Haben wir zu viel Angst vor Hormonen?
Die Pille ist in Verruf geraten, genauso wie die Ersatztherapie für Menschen in den Wechseljahren. Woher die Skepsis kommt und was wirklich ungesund ist.
Meine Geschichte mit der Pille ist eine, die viele Frauen mit Geburtsjahr in den 1990er-Jahren ähnlich erlebt haben.
Mit 16 Jahren ging ich zum ersten Mal zur Gynäkologin mit dem Wunsch nach Verhütung. Ohne Nebenwirkungen zu diskutieren oder zu erwähnen, dass es Alternativen gebe, verschrieb sie mir die Antibabypille. Damals dachte ich mir nicht viel dabei, denn die Pille schien zum Erwachsenwerden einfach dazuzugehören.
Ich war eine zerstreute Teenagerin. Ständig vergaß ich die Tabletten oder nahm sie nicht zur gleichen Uhrzeit, was das Verhütungsmittel viel unsicherer macht.
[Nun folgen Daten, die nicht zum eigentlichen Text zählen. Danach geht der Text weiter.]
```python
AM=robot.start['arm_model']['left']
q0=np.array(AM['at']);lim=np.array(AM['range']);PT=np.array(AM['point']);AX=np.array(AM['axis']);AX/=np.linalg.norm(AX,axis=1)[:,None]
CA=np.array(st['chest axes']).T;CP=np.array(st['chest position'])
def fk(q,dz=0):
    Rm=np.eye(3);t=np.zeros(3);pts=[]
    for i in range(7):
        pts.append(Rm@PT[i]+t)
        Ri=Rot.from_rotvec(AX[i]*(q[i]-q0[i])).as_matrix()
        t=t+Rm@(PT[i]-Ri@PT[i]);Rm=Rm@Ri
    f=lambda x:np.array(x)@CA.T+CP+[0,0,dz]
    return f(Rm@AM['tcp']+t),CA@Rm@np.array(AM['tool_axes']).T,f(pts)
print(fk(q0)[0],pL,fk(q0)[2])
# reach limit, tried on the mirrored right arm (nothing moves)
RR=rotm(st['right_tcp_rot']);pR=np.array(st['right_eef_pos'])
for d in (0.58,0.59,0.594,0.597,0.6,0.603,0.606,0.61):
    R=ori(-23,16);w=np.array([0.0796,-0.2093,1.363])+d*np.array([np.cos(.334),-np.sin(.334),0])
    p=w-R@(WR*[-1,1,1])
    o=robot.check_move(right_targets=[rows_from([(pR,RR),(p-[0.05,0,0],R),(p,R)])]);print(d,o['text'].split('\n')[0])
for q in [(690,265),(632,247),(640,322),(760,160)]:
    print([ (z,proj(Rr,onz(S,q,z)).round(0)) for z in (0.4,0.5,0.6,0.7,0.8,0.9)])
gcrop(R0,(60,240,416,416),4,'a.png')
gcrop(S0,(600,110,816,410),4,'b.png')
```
Außerdem hatte ich – bestärkt durch Medien und mein soziales Umfeld – das Gefühl, dass das Verhütungsmittel allerlei körperliche und mentale Veränderungen auslöste, dass ich »nicht mehr ich selbst« war. Rückblickend waren viele dieser Veränderungen wohl eher meiner Pubertät geschuldet.
Mit Anfang 20 setzte ich die Pille ab. Wütend war ich damals. Wütend darauf, nicht richtig aufgeklärt worden zu sein. Wütend, meinen natürlichen Zyklus jahrelang durch Hormone unterdrückt zu haben. Wütend, dass alle Entscheidungen und Risiken an mir hängenblieben.
Heute bin ich 30 und in meinem Umfeld verhütet kaum noch jemand hormonell. Wer es tut, muss sich regelmäßig Kritik und Fragen dazu anhören.
Die öffentliche Wahrnehmung der Pille hat in den vergangenen Jahrzehnten eine erstaunliche Kehrtwende hingelegt. Das Gleiche gilt für die Hormonersatztherapie für Menschen in den Wechseljahren. Vor 30 Jahren wurden diese Hormonpräparate noch als Mittel zur Befreiung der Frau bzw. gegen den Alterungsprozess gefeiert. Heute überwiegt die Skepsis.